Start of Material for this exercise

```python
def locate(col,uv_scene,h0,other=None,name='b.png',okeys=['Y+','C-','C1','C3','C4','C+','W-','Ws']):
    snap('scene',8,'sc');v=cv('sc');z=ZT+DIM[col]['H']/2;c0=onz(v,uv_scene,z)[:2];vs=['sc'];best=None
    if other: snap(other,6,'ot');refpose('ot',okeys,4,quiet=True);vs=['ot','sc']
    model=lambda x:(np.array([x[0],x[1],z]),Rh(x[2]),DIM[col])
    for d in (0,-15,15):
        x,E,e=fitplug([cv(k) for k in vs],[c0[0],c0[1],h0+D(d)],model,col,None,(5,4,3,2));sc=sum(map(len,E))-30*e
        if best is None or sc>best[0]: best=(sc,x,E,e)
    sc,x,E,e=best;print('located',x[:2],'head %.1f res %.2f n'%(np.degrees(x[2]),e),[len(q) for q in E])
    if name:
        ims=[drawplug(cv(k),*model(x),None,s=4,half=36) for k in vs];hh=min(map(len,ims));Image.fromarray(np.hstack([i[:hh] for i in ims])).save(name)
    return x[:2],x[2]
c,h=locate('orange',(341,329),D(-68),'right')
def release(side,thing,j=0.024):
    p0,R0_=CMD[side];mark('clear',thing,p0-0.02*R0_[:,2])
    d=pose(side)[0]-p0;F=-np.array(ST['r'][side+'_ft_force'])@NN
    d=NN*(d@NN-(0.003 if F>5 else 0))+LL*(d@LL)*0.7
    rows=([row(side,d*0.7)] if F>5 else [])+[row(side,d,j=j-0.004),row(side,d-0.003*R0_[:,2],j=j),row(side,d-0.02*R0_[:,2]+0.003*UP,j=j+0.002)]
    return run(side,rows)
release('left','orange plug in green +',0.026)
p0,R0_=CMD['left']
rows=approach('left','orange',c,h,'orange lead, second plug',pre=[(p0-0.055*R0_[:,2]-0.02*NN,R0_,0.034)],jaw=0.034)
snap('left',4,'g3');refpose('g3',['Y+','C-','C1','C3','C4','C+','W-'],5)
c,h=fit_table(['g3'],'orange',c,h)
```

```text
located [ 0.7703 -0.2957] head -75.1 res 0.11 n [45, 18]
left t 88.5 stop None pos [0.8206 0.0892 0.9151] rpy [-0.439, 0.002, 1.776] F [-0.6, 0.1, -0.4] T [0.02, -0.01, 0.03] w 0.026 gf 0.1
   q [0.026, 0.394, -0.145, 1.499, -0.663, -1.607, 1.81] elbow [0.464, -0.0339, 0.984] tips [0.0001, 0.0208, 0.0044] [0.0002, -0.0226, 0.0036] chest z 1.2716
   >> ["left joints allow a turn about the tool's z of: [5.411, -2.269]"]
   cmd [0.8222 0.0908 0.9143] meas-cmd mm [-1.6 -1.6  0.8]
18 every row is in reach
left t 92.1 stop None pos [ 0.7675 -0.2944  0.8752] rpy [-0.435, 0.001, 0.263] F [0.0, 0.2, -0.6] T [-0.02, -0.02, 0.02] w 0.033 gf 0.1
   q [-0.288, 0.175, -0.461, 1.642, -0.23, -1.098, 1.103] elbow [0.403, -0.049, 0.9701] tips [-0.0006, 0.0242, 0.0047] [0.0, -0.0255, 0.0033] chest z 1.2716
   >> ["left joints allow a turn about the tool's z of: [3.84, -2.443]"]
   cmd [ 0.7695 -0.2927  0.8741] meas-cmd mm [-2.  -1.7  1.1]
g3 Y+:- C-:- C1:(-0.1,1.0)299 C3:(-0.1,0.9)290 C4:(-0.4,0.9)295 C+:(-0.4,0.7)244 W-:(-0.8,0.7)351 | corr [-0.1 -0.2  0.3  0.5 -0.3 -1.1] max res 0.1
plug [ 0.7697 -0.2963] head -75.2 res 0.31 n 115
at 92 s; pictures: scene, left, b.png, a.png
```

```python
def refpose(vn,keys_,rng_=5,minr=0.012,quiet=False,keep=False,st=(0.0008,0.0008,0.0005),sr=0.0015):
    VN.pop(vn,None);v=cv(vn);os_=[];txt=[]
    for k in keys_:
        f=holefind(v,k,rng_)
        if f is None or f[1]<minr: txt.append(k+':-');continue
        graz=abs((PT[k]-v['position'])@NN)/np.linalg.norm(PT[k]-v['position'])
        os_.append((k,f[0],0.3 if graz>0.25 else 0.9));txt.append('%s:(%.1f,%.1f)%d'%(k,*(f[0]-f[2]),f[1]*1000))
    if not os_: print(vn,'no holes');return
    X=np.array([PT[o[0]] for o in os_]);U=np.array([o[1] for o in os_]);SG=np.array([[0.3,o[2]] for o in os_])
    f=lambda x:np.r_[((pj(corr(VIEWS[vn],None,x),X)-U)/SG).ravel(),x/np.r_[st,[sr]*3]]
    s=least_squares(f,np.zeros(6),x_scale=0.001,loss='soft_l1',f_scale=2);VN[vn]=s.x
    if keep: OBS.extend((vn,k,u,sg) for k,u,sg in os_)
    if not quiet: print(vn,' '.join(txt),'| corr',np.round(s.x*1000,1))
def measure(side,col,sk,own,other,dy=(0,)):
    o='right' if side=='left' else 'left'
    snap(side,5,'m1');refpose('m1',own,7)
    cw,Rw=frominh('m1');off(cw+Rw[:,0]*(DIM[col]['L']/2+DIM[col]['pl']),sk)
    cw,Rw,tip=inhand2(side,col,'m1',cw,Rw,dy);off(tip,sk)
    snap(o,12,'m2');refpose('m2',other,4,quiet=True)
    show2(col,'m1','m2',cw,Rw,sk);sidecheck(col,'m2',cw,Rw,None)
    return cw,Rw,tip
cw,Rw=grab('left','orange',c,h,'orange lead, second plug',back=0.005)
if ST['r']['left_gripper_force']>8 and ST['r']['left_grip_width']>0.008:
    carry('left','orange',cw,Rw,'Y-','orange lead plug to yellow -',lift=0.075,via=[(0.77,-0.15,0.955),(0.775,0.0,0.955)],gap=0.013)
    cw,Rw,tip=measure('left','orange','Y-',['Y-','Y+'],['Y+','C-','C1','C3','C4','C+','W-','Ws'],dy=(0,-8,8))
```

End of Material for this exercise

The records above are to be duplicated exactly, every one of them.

```python
def locate(col,uv_scene,h0,other=None,name='b.png',okeys=['Y+','C-','C1','C3','C4','C+','W-','Ws']):
    snap('scene',8,'sc');v=cv('sc');z=ZT+DIM[col]['H']/2;c0=onz(v,uv_scene,z)[:2];vs=['sc'];best=None
    if other: snap(other,6,'ot');refpose('ot',okeys,4,quiet=True);vs=['ot','sc']
    model=lambda x:(np.array([x[0],x[1],z]),Rh(x[2]),DIM[col])
    for d in (0,-15,15):
        x,E,e=fitplug([cv(k) for k in vs],[c0[0],c0[1],h0+D(d)],model,col,None,(5,4,3,2));sc=sum(map(len,E))-30*e
        if best is None or sc>best[0]: best=(sc,x,E,e)
    sc,x,E,e=best;print('located',x[:2],'head %.1f res %.2f n'%(np.degrees(x[2]),e),[len(q) for q in E])
    if name:
        ims=[drawplug(cv(k),*model(x),None,s=4,half=36) for k in vs];hh=min(map(len,ims));Image.fromarray(np.hstack([i[:hh] for i in ims])).save(name)
    return x[:2],x[2]
c,h=locate('orange',(341,329),D(-68),'right')
def release(side,thing,j=0.024):
    p0,R0_=CMD[side];mark('clear',thing,p0-0.02*R0_[:,2])
    d=pose(side)[0]-p0;F=-np.array(ST['r'][side+'_ft_force'])@NN
    d=NN*(d@NN-(0.003 if F>5 else 0))+LL*(d@LL)*0.7
    rows=([row(side,d*0.7)] if F>5 else [])+[row(side,d,j=j-0.004),row(side,d-0.003*R0_[:,2],j=j),row(side,d-0.02*R0_[:,2]+0.003*UP,j=j+0.002)]
    return run(side,rows)
release('left','orange plug in green +',0.026)
p0,R0_=CMD['left']
rows=approach('left','orange',c,h,'orange lead, second plug',pre=[(p0-0.055*R0_[:,2]-0.02*NN,R0_,0.034)],jaw=0.034)
snap('left',4,'g3');refpose('g3',['Y+','C-','C1','C3','C4','C+','W-'],5)
c,h=fit_table(['g3'],'orange',c,h)
```

```text
located [ 0.7703 -0.2957] head -75.1 res 0.11 n [45, 18]
left t 88.5 stop None pos [0.8206 0.0892 0.9151] rpy [-0.439, 0.002, 1.776] F [-0.6, 0.1, -0.4] T [0.02, -0.01, 0.03] w 0.026 gf 0.1
   q [0.026, 0.394, -0.145, 1.499, -0.663, -1.607, 1.81] elbow [0.464, -0.0339, 0.984] tips [0.0001, 0.0208, 0.0044] [0.0002, -0.0226, 0.0036] chest z 1.2716
   >> ["left joints allow a turn about the tool's z of: [5.411, -2.269]"]
   cmd [0.8222 0.0908 0.9143] meas-cmd mm [-1.6 -1.6  0.8]
18 every row is in reach
left t 92.1 stop None pos [ 0.7675 -0.2944  0.8752] rpy [-0.435, 0.001, 0.263] F [0.0, 0.2, -0.6] T [-0.02, -0.02, 0.02] w 0.033 gf 0.1
   q [-0.288, 0.175, -0.461, 1.642, -0.23, -1.098, 1.103] elbow [0.403, -0.049, 0.9701] tips [-0.0006, 0.0242, 0.0047] [0.0, -0.0255, 0.0033] chest z 1.2716
   >> ["left joints allow a turn about the tool's z of: [3.84, -2.443]"]
   cmd [ 0.7695 -0.2927  0.8741] meas-cmd mm [-2.  -1.7  1.1]
g3 Y+:- C-:- C1:(-0.1,1.0)299 C3:(-0.1,0.9)290 C4:(-0.4,0.9)295 C+:(-0.4,0.7)244 W-:(-0.8,0.7)351 | corr [-0.1 -0.2  0.3  0.5 -0.3 -1.1] max res 0.1
plug [ 0.7697 -0.2963] head -75.2 res 0.31 n 115
at 92 s; pictures: scene, left, b.png, a.png
```

```python
def refpose(vn,keys_,rng_=5,minr=0.012,quiet=False,keep=False,st=(0.0008,0.0008,0.0005),sr=0.0015):
    VN.pop(vn,None);v=cv(vn);os_=[];txt=[]
    for k in keys_:
        f=holefind(v,k,rng_)
        if f is None or f[1]<minr: txt.append(k+':-');continue
        graz=abs((PT[k]-v['position'])@NN)/np.linalg.norm(PT[k]-v['position'])
        os_.append((k,f[0],0.3 if graz>0.25 else 0.9));txt.append('%s:(%.1f,%.1f)%d'%(k,*(f[0]-f[2]),f[1]*1000))
    if not os_: print(vn,'no holes');return
    X=np.array([PT[o[0]] for o in os_]);U=np.array([o[1] for o in os_]);SG=np.array([[0.3,o[2]] for o in os_])
    f=lambda x:np.r_[((pj(corr(VIEWS[vn],None,x),X)-U)/SG).ravel(),x/np.r_[st,[sr]*3]]
    s=least_squares(f,np.zeros(6),x_scale=0.001,loss='soft_l1',f_scale=2);VN[vn]=s.x
    if keep: OBS.extend((vn,k,u,sg) for k,u,sg in os_)
    if not quiet: print(vn,' '.join(txt),'| corr',np.round(s.x*1000,1))
def measure(side,col,sk,own,other,dy=(0,)):
    o='right' if side=='left' else 'left'
    snap(side,5,'m1');refpose('m1',own,7)
    cw,Rw=frominh('m1');off(cw+Rw[:,0]*(DIM[col]['L']/2+DIM[col]['pl']),sk)
    cw,Rw,tip=inhand2(side,col,'m1',cw,Rw,dy);off(tip,sk)
    snap(o,12,'m2');refpose('m2',other,4,quiet=True)
    show2(col,'m1','m2',cw,Rw,sk);sidecheck(col,'m2',cw,Rw,None)
    return cw,Rw,tip
cw,Rw=grab('left','orange',c,h,'orange lead, second plug',back=0.005)
if ST['r']['left_gripper_force']>8 and ST['r']['left_grip_width']>0.008:
    carry('left','orange',cw,Rw,'Y-','orange lead plug to yellow -',lift=0.075,via=[(0.77,-0.15,0.955),(0.775,0.0,0.955)],gap=0.013)
    cw,Rw,tip=measure('left','orange','Y-',['Y-','Y+'],['Y+','C-','C1','C3','C4','C+','W-','Ws'],dy=(0,-8,8))
```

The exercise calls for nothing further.